Veblen hierarchy: Difference between revisions

The Veblen hierarchy is a sequence of ordinal-indexed functions \( \varphi_\alpha: \mathrm{Ord} \to \mathrm{Ord} \) which extend Cantor normal form by beginning with the base function \( \alpha \mapsto \omega^\alpha \) and iteratively taking fixed points at each next step. Formally, letting \( \mathrm{AP} := \{\omega^\alpha: \alpha \in \mathrm{Ord}\} \), we can define \( \varphi_\alpha(\beta) := \min\{\zeta \in \mathrm{AP}: \forall \gamma ((\gamma < \alpha \rightarrow \varphi_\gamma(\zeta) = \zeta) \land (\gamma < \beta \rightarrow \varphi_\alpha(\gamma) < \zeta))\} \). This is a definition by transfinite recursion, and is well-defined by the transfinite recursion theorem. Analogously to Cantor normal form, every ordinal can be written in its Veblen normal form, as a sum \( \varphi_{\alpha_1}(\beta_1) + \varphi_{\alpha_2}(\beta_2) + \cdots + \varphi_{\alpha_n}(\beta_n) \). Like how the limit of hereditary CNF is \( \varepsilon_0 = \varphi_1(0) \), the limit of hereditary of hereditary VNF is known as \( \Gamma_0 \). Ordinals beyond \( \Gamma_0 \) can either be written using a variadic extension of the Veblen hierarchy, or using ordinal collapsing functions.

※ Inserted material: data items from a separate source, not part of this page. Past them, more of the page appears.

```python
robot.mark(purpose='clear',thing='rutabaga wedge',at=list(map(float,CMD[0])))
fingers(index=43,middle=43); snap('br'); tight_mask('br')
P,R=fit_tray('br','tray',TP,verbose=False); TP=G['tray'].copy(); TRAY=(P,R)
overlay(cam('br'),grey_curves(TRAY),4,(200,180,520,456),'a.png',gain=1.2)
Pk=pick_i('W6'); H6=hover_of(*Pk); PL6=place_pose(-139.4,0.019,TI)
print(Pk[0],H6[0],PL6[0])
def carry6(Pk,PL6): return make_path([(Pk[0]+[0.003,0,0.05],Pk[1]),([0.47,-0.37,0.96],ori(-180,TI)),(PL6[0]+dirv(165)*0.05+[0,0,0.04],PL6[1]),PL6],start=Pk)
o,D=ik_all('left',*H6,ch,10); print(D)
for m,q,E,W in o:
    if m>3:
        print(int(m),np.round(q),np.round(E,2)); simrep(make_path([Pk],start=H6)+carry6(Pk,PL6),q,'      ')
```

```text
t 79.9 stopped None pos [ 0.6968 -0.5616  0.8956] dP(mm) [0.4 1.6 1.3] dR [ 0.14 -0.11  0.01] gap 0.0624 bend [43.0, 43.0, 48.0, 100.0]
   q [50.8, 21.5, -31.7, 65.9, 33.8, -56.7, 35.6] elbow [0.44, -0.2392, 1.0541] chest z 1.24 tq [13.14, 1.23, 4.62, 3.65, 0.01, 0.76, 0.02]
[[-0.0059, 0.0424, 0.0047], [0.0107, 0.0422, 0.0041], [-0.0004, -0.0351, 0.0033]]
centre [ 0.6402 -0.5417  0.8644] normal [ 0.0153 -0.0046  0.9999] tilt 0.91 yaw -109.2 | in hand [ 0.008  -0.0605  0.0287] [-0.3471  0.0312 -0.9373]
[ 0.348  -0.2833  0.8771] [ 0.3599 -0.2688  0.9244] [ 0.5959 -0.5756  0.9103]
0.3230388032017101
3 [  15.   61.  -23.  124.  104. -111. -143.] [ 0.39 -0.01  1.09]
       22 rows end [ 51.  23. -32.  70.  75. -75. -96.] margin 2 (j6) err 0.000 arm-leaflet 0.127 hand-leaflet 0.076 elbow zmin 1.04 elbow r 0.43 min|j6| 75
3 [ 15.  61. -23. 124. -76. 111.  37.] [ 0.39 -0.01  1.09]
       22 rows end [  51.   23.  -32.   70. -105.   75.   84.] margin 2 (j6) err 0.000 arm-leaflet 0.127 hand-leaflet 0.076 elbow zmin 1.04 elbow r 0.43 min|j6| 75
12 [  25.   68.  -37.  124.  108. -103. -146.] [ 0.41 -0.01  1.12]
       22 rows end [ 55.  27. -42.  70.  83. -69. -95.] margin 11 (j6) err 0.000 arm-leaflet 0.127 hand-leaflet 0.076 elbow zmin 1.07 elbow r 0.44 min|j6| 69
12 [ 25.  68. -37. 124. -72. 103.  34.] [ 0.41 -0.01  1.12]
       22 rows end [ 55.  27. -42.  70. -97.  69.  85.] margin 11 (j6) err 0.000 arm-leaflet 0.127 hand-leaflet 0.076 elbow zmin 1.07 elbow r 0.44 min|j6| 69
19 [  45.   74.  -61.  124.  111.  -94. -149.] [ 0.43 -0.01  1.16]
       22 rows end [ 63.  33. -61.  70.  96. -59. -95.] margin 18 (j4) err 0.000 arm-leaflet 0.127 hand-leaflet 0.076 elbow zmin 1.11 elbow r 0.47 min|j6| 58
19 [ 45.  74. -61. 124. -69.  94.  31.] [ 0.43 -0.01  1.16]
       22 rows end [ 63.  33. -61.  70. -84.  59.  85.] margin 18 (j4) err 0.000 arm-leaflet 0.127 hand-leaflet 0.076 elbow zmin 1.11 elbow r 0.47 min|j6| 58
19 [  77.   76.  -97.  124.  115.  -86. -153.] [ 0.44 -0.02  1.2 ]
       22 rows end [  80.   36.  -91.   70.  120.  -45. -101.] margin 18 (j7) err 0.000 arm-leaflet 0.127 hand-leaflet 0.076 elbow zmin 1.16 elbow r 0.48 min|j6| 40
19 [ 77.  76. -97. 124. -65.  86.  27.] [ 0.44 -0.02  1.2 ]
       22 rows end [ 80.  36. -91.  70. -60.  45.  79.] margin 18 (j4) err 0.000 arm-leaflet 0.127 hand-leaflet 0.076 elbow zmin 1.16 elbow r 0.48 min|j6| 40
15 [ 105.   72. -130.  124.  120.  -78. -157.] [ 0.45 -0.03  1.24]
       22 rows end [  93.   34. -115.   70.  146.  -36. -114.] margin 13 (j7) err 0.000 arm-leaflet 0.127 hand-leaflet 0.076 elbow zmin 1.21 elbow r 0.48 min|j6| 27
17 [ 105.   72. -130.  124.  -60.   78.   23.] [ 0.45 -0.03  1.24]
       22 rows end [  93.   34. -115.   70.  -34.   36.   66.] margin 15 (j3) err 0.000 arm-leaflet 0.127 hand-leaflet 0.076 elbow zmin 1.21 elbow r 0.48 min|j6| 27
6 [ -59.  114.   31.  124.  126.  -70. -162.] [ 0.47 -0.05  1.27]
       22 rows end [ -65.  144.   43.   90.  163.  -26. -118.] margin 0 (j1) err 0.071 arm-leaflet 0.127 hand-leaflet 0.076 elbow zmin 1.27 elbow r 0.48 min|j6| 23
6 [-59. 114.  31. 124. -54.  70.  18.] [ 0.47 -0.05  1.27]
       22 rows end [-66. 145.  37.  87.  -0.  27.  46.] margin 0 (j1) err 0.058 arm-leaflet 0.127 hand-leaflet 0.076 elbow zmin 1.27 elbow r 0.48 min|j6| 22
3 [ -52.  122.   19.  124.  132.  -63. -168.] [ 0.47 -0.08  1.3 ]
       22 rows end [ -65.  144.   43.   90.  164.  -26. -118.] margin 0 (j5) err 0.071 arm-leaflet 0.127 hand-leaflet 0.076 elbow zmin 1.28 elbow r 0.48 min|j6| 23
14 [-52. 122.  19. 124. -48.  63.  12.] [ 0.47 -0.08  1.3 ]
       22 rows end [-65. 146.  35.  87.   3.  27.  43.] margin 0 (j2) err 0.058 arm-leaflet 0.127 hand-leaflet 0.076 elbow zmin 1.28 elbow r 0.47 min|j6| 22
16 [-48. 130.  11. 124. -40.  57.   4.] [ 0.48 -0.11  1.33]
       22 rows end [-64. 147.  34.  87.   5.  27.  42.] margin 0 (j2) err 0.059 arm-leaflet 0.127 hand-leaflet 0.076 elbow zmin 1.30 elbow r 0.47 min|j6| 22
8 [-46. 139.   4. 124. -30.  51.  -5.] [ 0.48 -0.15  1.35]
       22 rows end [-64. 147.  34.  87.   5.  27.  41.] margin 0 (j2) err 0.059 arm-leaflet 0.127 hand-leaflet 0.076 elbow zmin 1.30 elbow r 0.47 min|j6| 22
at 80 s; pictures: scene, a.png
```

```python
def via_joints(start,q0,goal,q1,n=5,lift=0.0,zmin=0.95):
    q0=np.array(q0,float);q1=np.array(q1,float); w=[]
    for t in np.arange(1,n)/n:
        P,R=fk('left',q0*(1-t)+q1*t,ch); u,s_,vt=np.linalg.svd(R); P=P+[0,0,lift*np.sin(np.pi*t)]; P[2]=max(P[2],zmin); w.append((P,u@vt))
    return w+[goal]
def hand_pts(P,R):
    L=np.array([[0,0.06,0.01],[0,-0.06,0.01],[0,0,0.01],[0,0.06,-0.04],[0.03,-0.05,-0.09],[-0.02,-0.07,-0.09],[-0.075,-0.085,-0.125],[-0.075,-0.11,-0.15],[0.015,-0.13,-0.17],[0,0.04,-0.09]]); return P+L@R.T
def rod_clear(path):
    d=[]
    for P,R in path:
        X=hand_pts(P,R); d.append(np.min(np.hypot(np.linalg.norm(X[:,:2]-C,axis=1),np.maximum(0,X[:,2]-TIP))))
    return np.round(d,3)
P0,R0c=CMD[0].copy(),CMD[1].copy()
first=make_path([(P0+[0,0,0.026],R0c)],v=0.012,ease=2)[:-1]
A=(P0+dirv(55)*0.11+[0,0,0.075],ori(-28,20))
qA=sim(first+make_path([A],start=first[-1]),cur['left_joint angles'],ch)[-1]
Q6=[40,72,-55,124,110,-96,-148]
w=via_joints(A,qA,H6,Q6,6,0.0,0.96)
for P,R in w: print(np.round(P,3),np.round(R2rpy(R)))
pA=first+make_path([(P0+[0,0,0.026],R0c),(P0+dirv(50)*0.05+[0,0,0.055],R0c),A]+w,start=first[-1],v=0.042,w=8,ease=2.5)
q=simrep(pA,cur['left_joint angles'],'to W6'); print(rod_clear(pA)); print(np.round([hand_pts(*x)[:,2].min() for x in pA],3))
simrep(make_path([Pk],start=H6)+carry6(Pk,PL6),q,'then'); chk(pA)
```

The first stage of the Veblen hierarchy is just the function \( \alpha \mapsto \omega^\alpha \). Then the next stage, \( \varphi_1(\beta) \) (alternatively written \( \varphi(1,\beta) \)) enumerates the fixed points of the first stage - these are just the epsilon numbers. This continues to the zeta numbers, followed by the eta numbers, although this convention is rare. At the \( \omega \)th stage, since \( \omega - 1 \) doesn't exist, instead \( \varphi(\omega,\beta) \) enumerates the ordinals that are simultaneous fixed points of \( \alpha \mapsto \varphi(n,\beta) \) for all \( n < \omega \).